How often does anyone think about the animals we ‘consume’ and what their lives may actually be like? Do shrimps mediate and pray that they don’t end up on our dinner plates? Do we feel an intimate bond with this small creature the way we do our cows, goats and sheep? I’m inclined to say no.

When it comes to the bounty of the sea, we have been less inclined to give a hoot about animal welfare. Some even say that sea creatures feel no pain. But is this true? Well, we should have a big debate about it. While the shrimp is a common food source, it is not exactly a ‘cheap’ food item. The prawn is a staple food in many cultures even if it has somewhat of a luxury status.

Prawn and shrimp should be a common sight on almost every shore; but they are difficult to spot not only because of their small size, but also due to their tendency to hide in burrows or just beneath the sand. Even those that we are able to see can easily disappear from view as many of them are nearly transparent in appearance. They have adapted to dwell beneath the sand. It is thus ironic that despite this natural defence mechanism, they can be found on dinner menus all over the world.

Why? The answer is simple. Despite the way the shrimp hides and burrows, it can be found easily near the seafloor of most coasts and estuaries as well as in rivers and lakes. The shrimp has been consumed by most cultures that had close access to a body of water.

In the 1980s, the farming of shrimp became especially prevalent. It would take a few decades, but a few years after the turn of the millennium, the harvest from shrimp farms surpassed the capture of wild shrimp.

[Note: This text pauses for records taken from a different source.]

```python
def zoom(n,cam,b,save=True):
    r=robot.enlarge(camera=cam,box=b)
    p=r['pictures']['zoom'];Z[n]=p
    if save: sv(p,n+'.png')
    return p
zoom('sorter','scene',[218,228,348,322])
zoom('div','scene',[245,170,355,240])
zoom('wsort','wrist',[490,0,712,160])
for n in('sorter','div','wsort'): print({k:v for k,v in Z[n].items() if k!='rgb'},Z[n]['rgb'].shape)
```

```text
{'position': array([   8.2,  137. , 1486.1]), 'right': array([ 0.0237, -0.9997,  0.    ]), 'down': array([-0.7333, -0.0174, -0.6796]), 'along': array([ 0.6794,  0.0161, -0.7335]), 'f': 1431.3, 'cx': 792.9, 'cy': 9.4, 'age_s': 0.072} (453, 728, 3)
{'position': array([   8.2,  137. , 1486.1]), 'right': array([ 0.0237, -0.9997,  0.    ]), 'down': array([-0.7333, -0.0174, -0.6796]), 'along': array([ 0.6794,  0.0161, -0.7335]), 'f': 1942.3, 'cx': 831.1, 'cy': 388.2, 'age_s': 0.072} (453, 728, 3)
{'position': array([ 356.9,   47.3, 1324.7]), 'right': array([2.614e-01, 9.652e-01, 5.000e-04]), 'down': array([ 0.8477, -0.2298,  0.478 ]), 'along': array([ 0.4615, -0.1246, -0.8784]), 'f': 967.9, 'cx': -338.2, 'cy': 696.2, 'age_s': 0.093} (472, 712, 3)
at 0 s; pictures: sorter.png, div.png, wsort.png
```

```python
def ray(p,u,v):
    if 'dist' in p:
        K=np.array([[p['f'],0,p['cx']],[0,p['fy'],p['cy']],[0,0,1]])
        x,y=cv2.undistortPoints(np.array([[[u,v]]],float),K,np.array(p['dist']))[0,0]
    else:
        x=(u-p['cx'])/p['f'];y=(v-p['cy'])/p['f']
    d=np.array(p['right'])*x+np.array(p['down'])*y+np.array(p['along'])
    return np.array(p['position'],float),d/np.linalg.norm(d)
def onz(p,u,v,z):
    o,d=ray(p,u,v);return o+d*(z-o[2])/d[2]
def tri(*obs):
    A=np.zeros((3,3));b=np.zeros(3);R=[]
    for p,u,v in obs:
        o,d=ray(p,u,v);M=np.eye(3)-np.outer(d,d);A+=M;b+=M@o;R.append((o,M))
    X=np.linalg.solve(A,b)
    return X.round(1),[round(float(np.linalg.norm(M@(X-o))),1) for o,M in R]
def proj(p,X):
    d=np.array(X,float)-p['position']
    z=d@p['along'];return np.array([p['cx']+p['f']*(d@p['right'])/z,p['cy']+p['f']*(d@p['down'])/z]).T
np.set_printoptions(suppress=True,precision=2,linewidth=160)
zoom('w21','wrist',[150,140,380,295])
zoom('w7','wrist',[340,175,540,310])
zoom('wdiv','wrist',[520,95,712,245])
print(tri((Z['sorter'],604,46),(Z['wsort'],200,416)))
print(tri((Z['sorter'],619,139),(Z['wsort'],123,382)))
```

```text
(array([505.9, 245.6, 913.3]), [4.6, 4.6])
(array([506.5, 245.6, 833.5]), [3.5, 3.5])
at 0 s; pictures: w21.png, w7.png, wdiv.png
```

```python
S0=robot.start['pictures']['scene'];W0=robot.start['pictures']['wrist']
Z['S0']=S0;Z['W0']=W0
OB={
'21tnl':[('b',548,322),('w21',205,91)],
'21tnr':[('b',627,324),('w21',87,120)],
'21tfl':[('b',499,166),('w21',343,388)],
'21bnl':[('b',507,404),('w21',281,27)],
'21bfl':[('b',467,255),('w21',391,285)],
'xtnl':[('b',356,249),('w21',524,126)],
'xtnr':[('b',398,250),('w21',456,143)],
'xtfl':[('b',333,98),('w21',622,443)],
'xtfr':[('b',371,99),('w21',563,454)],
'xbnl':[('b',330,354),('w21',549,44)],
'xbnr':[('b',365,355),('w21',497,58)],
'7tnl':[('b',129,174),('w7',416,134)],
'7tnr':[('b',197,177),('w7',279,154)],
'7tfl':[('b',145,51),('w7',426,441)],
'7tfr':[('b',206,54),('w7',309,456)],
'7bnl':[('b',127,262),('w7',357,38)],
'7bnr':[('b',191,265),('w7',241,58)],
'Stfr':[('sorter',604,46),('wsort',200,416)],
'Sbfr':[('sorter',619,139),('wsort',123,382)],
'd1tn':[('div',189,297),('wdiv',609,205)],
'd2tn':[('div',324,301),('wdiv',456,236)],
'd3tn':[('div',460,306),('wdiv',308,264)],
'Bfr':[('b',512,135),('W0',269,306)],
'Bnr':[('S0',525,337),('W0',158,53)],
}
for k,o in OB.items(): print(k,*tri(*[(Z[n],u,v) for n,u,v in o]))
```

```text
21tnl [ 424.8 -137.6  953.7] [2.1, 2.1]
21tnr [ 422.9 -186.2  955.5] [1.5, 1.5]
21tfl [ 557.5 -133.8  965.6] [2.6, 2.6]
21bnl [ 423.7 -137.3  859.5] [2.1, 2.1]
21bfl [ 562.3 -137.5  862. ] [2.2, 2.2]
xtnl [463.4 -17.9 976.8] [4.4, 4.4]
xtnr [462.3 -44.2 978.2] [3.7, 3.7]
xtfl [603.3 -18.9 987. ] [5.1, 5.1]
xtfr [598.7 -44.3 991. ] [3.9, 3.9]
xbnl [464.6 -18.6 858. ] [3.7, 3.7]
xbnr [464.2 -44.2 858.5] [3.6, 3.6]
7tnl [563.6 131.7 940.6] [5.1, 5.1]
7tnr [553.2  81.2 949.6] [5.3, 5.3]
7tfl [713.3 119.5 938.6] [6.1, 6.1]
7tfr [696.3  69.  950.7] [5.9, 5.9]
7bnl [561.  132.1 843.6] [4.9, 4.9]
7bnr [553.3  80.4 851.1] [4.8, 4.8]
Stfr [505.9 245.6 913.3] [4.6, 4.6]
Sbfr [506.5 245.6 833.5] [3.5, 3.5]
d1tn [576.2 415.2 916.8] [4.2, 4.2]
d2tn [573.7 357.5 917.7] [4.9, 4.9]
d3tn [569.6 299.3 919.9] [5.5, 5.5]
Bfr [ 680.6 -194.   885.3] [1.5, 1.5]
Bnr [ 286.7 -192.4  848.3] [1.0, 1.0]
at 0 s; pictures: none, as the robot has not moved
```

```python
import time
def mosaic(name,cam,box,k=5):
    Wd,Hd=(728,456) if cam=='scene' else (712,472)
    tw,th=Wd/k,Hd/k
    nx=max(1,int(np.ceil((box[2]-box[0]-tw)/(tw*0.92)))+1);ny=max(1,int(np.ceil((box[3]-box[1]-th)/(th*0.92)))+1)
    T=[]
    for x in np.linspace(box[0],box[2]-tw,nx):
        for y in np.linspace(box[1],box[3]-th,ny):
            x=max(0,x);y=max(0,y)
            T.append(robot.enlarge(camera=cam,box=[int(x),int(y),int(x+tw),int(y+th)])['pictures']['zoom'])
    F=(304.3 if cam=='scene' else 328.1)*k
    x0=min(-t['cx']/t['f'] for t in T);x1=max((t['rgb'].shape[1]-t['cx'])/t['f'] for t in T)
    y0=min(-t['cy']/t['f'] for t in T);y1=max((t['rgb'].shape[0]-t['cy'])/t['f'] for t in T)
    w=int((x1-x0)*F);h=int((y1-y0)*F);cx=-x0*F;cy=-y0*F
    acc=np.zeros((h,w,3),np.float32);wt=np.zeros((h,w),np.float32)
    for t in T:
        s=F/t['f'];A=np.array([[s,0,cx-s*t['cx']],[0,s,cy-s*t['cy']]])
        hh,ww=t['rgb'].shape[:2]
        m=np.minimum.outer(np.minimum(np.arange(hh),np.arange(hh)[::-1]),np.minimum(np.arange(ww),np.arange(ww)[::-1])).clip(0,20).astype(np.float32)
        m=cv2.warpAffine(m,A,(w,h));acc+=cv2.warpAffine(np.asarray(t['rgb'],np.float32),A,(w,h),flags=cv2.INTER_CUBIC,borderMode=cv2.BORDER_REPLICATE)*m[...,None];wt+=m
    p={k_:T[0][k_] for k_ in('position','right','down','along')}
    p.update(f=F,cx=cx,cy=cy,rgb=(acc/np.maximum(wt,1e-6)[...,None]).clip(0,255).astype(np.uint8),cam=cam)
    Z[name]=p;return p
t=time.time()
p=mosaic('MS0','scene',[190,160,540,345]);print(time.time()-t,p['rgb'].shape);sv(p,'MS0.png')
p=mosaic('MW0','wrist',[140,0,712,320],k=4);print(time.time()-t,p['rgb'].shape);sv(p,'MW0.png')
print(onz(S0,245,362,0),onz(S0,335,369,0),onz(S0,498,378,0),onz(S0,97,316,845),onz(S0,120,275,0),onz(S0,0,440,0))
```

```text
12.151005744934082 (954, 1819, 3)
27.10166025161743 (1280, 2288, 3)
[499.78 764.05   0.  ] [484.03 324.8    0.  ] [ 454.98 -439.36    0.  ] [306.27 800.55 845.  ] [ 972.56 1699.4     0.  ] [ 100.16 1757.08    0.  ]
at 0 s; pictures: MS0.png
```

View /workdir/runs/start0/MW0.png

Like many marine creatures, shrimps undergo metamorphosis. They change their shape as they develop through their life cycle. Most species of adult shrimps migrate to deeper waters to breed and release their eggs. Eggs usually hatch fast. The larvae of the shrimp look nothing like the adults. They drift along with the plankton till they develop further. When they begin to look more like ‘shrimp’, they migrate back to shallow waters.

A strength that I associate with the shrimp is its ability to intuitively know when to move forward and when to back off. As they’re largely solitary and shy creatures, they tend to prefer hiding in the sand to asserting themselves out in the world. It is this very versatility and agility that enables them to sense when danger is nearby and when they should retreat.

In most cases, the shrimp is not a social animal. This natural defensiveness has not, however, protected it from all situations. But was it made to be eaten? Well, that depends on who you ask.